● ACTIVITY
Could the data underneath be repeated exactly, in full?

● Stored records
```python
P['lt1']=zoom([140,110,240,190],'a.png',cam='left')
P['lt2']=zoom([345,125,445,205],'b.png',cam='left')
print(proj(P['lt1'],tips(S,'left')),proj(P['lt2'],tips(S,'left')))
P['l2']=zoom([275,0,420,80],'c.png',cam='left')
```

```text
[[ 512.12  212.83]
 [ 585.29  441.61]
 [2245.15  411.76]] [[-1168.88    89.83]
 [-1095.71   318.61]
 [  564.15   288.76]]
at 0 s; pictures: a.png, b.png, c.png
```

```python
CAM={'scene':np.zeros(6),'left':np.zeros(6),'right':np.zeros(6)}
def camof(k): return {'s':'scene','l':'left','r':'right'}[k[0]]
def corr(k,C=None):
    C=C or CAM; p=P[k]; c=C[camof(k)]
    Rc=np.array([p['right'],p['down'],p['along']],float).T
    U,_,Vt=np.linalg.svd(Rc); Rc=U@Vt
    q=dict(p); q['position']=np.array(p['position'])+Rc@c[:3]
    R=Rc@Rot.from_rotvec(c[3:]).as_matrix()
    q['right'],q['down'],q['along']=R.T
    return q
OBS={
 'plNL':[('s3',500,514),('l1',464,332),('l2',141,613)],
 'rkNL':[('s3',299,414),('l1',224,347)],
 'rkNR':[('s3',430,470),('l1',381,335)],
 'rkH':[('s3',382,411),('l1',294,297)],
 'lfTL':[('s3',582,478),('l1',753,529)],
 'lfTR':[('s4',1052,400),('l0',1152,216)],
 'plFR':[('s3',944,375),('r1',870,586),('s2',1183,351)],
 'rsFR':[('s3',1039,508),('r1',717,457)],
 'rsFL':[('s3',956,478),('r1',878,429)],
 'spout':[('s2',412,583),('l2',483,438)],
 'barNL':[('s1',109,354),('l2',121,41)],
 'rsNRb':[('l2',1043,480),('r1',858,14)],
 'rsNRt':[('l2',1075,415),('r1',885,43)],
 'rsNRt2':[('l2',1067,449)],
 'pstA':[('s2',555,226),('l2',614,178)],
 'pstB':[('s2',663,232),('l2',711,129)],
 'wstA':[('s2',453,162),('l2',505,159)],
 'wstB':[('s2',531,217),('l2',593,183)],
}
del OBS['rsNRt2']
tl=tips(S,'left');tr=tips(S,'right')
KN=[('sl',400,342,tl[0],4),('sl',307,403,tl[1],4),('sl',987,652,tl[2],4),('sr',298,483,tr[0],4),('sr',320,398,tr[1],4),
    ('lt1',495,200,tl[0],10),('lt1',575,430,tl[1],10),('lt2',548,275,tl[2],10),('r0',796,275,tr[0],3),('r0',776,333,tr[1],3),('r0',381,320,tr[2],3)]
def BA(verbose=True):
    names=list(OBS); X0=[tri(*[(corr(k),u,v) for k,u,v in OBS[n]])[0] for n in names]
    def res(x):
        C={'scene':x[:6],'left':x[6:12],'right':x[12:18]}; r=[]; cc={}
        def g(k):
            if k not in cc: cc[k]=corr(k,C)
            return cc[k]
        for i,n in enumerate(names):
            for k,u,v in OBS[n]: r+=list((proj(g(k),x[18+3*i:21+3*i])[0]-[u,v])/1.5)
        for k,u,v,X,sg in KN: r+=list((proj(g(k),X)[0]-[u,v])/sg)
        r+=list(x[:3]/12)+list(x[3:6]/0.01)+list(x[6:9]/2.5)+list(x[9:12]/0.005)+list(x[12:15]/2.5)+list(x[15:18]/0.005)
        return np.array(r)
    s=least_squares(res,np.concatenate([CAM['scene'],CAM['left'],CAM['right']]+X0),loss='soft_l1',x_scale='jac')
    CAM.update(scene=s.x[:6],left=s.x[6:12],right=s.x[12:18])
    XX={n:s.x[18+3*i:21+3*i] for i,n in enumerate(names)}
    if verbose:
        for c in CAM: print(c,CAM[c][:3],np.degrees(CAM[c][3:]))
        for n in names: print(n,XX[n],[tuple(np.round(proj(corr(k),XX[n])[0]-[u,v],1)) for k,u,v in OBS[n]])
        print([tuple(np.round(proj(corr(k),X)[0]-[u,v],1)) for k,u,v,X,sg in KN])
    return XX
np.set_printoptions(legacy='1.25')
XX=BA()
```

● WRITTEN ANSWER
```python
P['lt1']=zoom([140,110,240,190],'a.png',cam='left')
P['lt2']=zoom([345,125,445,205],'b.png',cam='left')
print(proj(P['lt1'],tips(S,'left')),proj(P['lt2'],tips(S,'left')))
P['l2']=zoom([275,0,420,80],'c.png',cam='left')
```

```text
[[ 512.12  212.83]
 [ 585.29  441.61]
 [2245.15  411.76]] [[-1168.88    89.83]
 [-1095.71   318.61]
 [  564.15   288.76]]
at 0 s; pictures: a.png, b.png, c.png
```

```python
CAM={'scene':np.zeros(6),'left':np.zeros(6),'right':np.zeros(6)}
def camof(k): return {'s':'scene','l':'left','r':'right'}[k[0]]
def corr(k,C=None):
    C=C or CAM; p=P[k]; c=C[camof(k)]
    Rc=np.array([p['right'],p['down'],p['along']],float).T
    U,_,Vt=np.linalg.svd(Rc); Rc=U@Vt
    q=dict(p); q['position']=np.array(p['position'])+Rc@c[:3]
    R=Rc@Rot.from_rotvec(c[3:]).as_matrix()
    q['right'],q['down'],q['along']=R.T
    return q
OBS={
 'plNL':[('s3',500,514),('l1',464,332),('l2',141,613)],
 'rkNL':[('s3',299,414),('l1',224,347)],
 'rkNR':[('s3',430,470),('l1',381,335)],
 'rkH':[('s3',382,411),('l1',294,297)],
 'lfTL':[('s3',582,478),('l1',753,529)],
 'lfTR':[('s4',1052,400),('l0',1152,216)],
 'plFR':[('s3',944,375),('r1',870,586),('s2',1183,351)],
 'rsFR':[('s3',1039,508),('r1',717,457)],
 'rsFL':[('s3',956,478),('r1',878,429)],
 'spout':[('s2',412,583),('l2',483,438)],
 'barNL':[('s1',109,354),('l2',121,41)],
 'rsNRb':[('l2',1043,480),('r1',858,14)],
 'rsNRt':[('l2',1075,415),('r1',885,43)],
 'rsNRt2':[('l2',1067,449)],
 'pstA':[('s2',555,226),('l2',614,178)],
 'pstB':[('s2',663,232),('l2',711,129)],
 'wstA':[('s2',453,162),('l2',505,159)],
 'wstB':[('s2',531,217),('l2',593,183)],
}
del OBS['rsNRt2']
tl=tips(S,'left');tr=tips(S,'right')
KN=[('sl',400,342,tl[0],4),('sl',307,403,tl[1],4),('sl',987,652,tl[2],4),('sr',298,483,tr[0],4),('sr',320,398,tr[1],4),
    ('lt1',495,200,tl[0],10),('lt1',575,430,tl[1],10),('lt2',548,275,tl[2],10),('r0',796,275,tr[0],3),('r0',776,333,tr[1],3),('r0',381,320,tr[2],3)]
def BA(verbose=True):
    names=list(OBS); X0=[tri(*[(corr(k),u,v) for k,u,v in OBS[n]])[0] for n in names]
    def res(x):
        C={'scene':x[:6],'left':x[6:12],'right':x[12:18]}; r=[]; cc={}
        def g(k):
            if k not in cc: cc[k]=corr(k,C)
            return cc[k]
        for i,n in enumerate(names):
            for k,u,v in OBS[n]: r+=list((proj(g(k),x[18+3*i:21+3*i])[0]-[u,v])/1.5)
        for k,u,v,X,sg in KN: r+=list((proj(g(k),X)[0]-[u,v])/sg)
        r+=list(x[:3]/12)+list(x[3:6]/0.01)+list(x[6:9]/2.5)+list(x[9:12]/0.005)+list(x[12:15]/2.5)+list(x[15:18]/0.005)
        return np.array(r)
    s=least_squares(res,np.concatenate([CAM['scene'],CAM['left'],CAM['right']]+X0),loss='soft_l1',x_scale='jac')
    CAM.update(scene=s.x[:6],left=s.x[6:12],right=s.x[12:18])
    XX={n:s.x[18+3*i:21+3*i] for i,n in enumerate(names)}
    if verbose:
        for c in CAM: print(c,CAM[c][:3],np.degrees(CAM[c][3:]))
        for n in names: print(n,XX[n],[tuple(np.round(proj(corr(k),XX[n])[0]-[u,v],1)) for k,u,v in OBS[n]])
        print([tuple(np.round(proj(corr(k),X)[0]-[u,v],1)) for k,u,v,X,sg in KN])
    return XX
np.set_printoptions(legacy='1.25')
XX=BA()
```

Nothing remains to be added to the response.